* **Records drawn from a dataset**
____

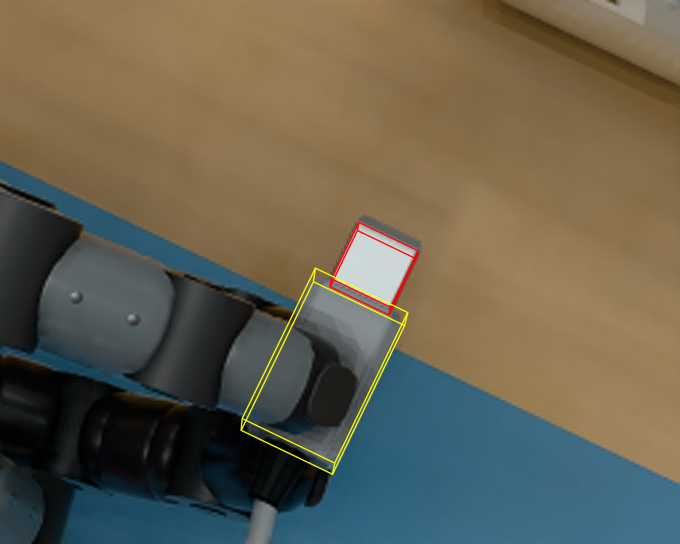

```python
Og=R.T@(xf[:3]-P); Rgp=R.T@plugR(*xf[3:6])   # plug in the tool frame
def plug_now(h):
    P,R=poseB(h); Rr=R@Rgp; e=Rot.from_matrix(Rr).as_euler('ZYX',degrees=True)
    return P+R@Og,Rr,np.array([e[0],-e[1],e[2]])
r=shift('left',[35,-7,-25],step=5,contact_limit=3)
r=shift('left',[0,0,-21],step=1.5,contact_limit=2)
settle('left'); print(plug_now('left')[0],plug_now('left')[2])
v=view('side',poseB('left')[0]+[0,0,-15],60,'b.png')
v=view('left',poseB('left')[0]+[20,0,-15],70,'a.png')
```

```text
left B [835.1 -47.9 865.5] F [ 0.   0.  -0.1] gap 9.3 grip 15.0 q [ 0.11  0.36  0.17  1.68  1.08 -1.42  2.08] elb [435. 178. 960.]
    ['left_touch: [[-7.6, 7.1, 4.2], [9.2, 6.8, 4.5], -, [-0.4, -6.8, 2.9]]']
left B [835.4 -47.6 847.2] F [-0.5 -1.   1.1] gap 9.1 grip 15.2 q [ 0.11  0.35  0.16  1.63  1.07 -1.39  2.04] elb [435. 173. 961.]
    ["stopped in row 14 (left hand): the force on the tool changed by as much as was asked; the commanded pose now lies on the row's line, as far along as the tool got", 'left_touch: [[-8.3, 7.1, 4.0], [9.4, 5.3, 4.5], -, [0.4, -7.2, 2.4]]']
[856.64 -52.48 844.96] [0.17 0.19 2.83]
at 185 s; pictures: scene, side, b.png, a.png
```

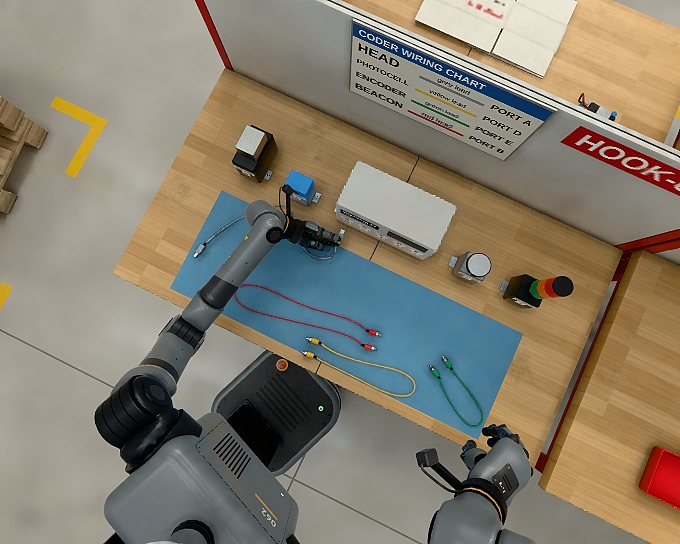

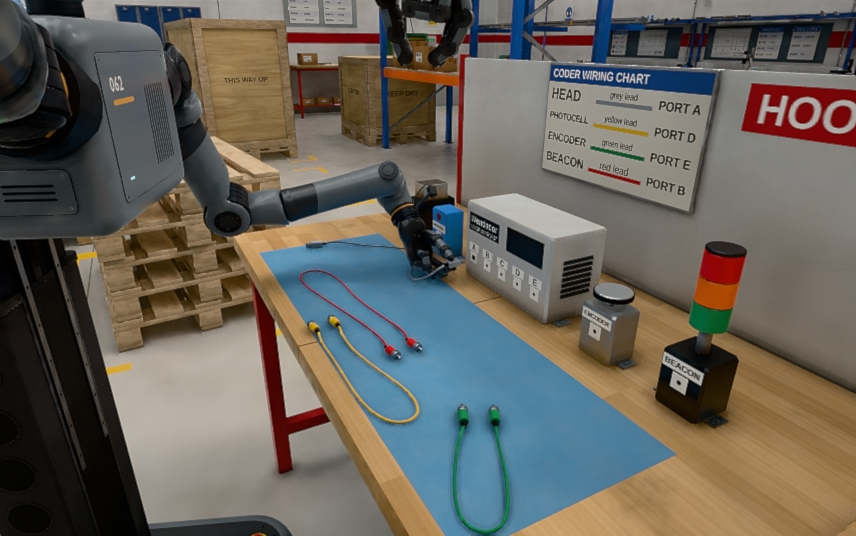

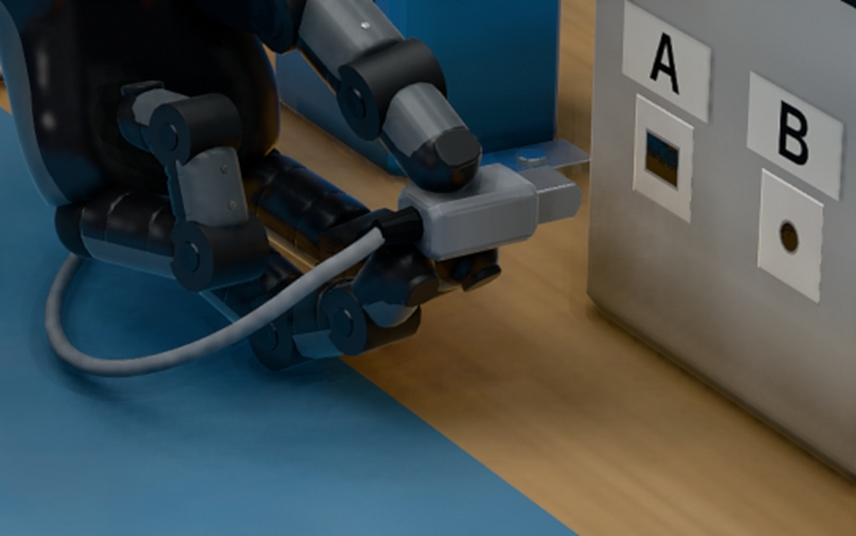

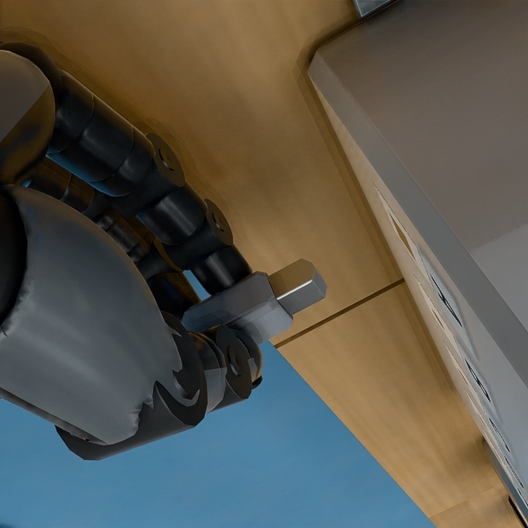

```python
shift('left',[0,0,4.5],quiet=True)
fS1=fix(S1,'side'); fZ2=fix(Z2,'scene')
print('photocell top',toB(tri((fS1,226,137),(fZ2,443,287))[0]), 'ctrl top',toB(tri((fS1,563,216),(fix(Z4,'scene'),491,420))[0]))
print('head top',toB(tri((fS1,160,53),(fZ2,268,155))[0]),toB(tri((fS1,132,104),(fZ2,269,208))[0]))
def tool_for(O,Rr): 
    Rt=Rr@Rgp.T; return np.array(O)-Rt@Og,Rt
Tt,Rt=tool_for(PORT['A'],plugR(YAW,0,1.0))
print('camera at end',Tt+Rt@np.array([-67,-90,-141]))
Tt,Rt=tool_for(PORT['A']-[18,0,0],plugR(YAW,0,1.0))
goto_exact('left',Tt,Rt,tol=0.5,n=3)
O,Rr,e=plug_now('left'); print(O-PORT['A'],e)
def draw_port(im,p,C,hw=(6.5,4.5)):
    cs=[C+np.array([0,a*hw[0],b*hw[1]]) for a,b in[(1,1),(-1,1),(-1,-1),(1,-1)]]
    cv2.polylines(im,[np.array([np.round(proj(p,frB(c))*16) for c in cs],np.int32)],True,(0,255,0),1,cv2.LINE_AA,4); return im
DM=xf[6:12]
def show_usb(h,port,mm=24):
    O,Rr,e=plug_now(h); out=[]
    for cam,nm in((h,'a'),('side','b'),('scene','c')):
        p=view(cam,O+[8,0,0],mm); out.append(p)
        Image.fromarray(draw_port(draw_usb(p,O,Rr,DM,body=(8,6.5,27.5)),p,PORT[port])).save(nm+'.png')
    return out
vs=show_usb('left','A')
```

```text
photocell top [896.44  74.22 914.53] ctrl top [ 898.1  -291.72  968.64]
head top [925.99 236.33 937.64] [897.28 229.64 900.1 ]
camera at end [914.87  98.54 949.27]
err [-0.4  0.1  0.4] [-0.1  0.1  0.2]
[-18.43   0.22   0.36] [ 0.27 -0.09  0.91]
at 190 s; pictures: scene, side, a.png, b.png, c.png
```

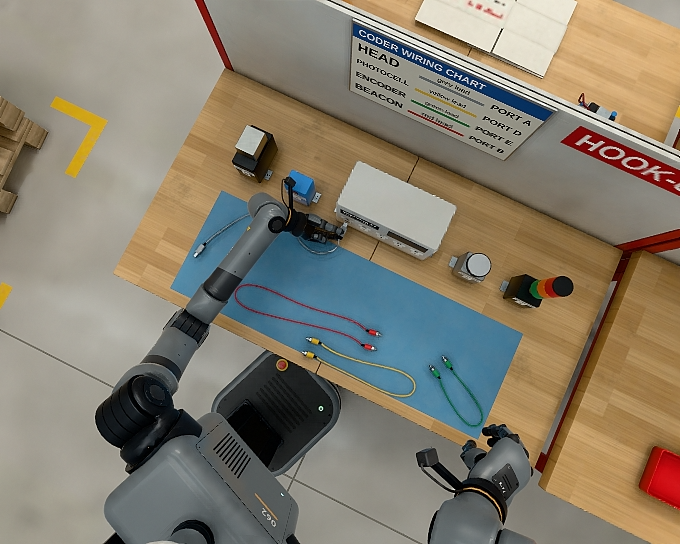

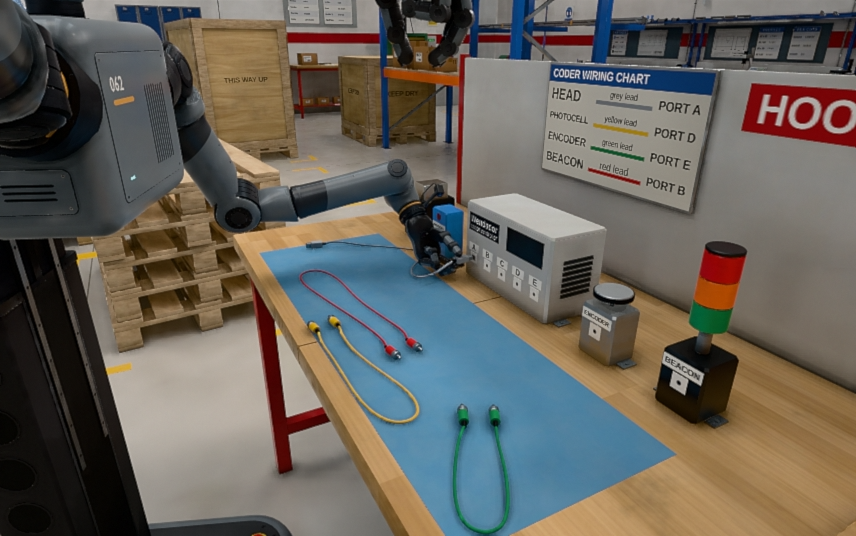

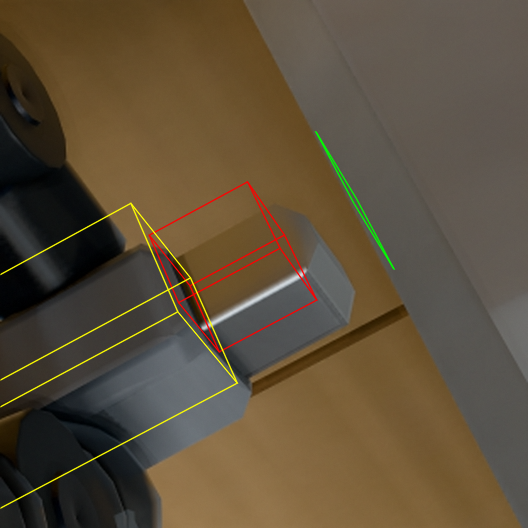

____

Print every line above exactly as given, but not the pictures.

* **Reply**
```python
Og=R.T@(xf[:3]-P); Rgp=R.T@plugR(*xf[3:6])   # plug in the tool frame
def plug_now(h):
    P,R=poseB(h); Rr=R@Rgp; e=Rot.from_matrix(Rr).as_euler('ZYX',degrees=True)
    return P+R@Og,Rr,np.array([e[0],-e[1],e[2]])
r=shift('left',[35,-7,-25],step=5,contact_limit=3)
r=shift('left',[0,0,-21],step=1.5,contact_limit=2)
settle('left'); print(plug_now('left')[0],plug_now('left')[2])
v=view('side',poseB('left')[0]+[0,0,-15],60,'b.png')
v=view('left',poseB('left')[0]+[20,0,-15],70,'a.png')
```

```text
left B [835.1 -47.9 865.5] F [ 0.   0.  -0.1] gap 9.3 grip 15.0 q [ 0.11  0.36  0.17  1.68  1.08 -1.42  2.08] elb [435. 178. 960.]
    ['left_touch: [[-7.6, 7.1, 4.2], [9.2, 6.8, 4.5], -, [-0.4, -6.8, 2.9]]']
left B [835.4 -47.6 847.2] F [-0.5 -1.   1.1] gap 9.1 grip 15.2 q [ 0.11  0.35  0.16  1.63  1.07 -1.39  2.04] elb [435. 173. 961.]
    ["stopped in row 14 (left hand): the force on the tool changed by as much as was asked; the commanded pose now lies on the row's line, as far along as the tool got", 'left_touch: [[-8.3, 7.1, 4.0], [9.4, 5.3, 4.5], -, [0.4, -7.2, 2.4]]']
[856.64 -52.48 844.96] [0.17 0.19 2.83]
at 185 s; pictures: scene, side, b.png, a.png
```





```python
shift('left',[0,0,4.5],quiet=True)
fS1=fix(S1,'side'); fZ2=fix(Z2,'scene')
print('photocell top',toB(tri((fS1,226,137),(fZ2,443,287))[0]), 'ctrl top',toB(tri((fS1,563,216),(fix(Z4,'scene'),491,420))[0]))
print('head top',toB(tri((fS1,160,53),(fZ2,268,155))[0]),toB(tri((fS1,132,104),(fZ2,269,208))[0]))
def tool_for(O,Rr): 
    Rt=Rr@Rgp.T; return np.array(O)-Rt@Og,Rt
Tt,Rt=tool_for(PORT['A'],plugR(YAW,0,1.0))
print('camera at end',Tt+Rt@np.array([-67,-90,-141]))
Tt,Rt=tool_for(PORT['A']-[18,0,0],plugR(YAW,0,1.0))
goto_exact('left',Tt,Rt,tol=0.5,n=3)
O,Rr,e=plug_now('left'); print(O-PORT['A'],e)
def draw_port(im,p,C,hw=(6.5,4.5)):
    cs=[C+np.array([0,a*hw[0],b*hw[1]]) for a,b in[(1,1),(-1,1),(-1,-1),(1,-1)]]
    cv2.polylines(im,[np.array([np.round(proj(p,frB(c))*16) for c in cs],np.int32)],True,(0,255,0),1,cv2.LINE_AA,4); return im
DM=xf[6:12]
def show_usb(h,port,mm=24):
    O,Rr,e=plug_now(h); out=[]
    for cam,nm in((h,'a'),('side','b'),('scene','c')):
        p=view(cam,O+[8,0,0],mm); out.append(p)
        Image.fromarray(draw_port(draw_usb(p,O,Rr,DM,body=(8,6.5,27.5)),p,PORT[port])).save(nm+'.png')
    return out
vs=show_usb('left','A')
```

```text
photocell top [896.44  74.22 914.53] ctrl top [ 898.1  -291.72  968.64]
head top [925.99 236.33 937.64] [897.28 229.64 900.1 ]
camera at end [914.87  98.54 949.27]
err [-0.4  0.1  0.4] [-0.1  0.1  0.2]
[-18.43   0.22   0.36] [ 0.27 -0.09  0.91]
at 190 s; pictures: scene, side, a.png, b.png, c.png
```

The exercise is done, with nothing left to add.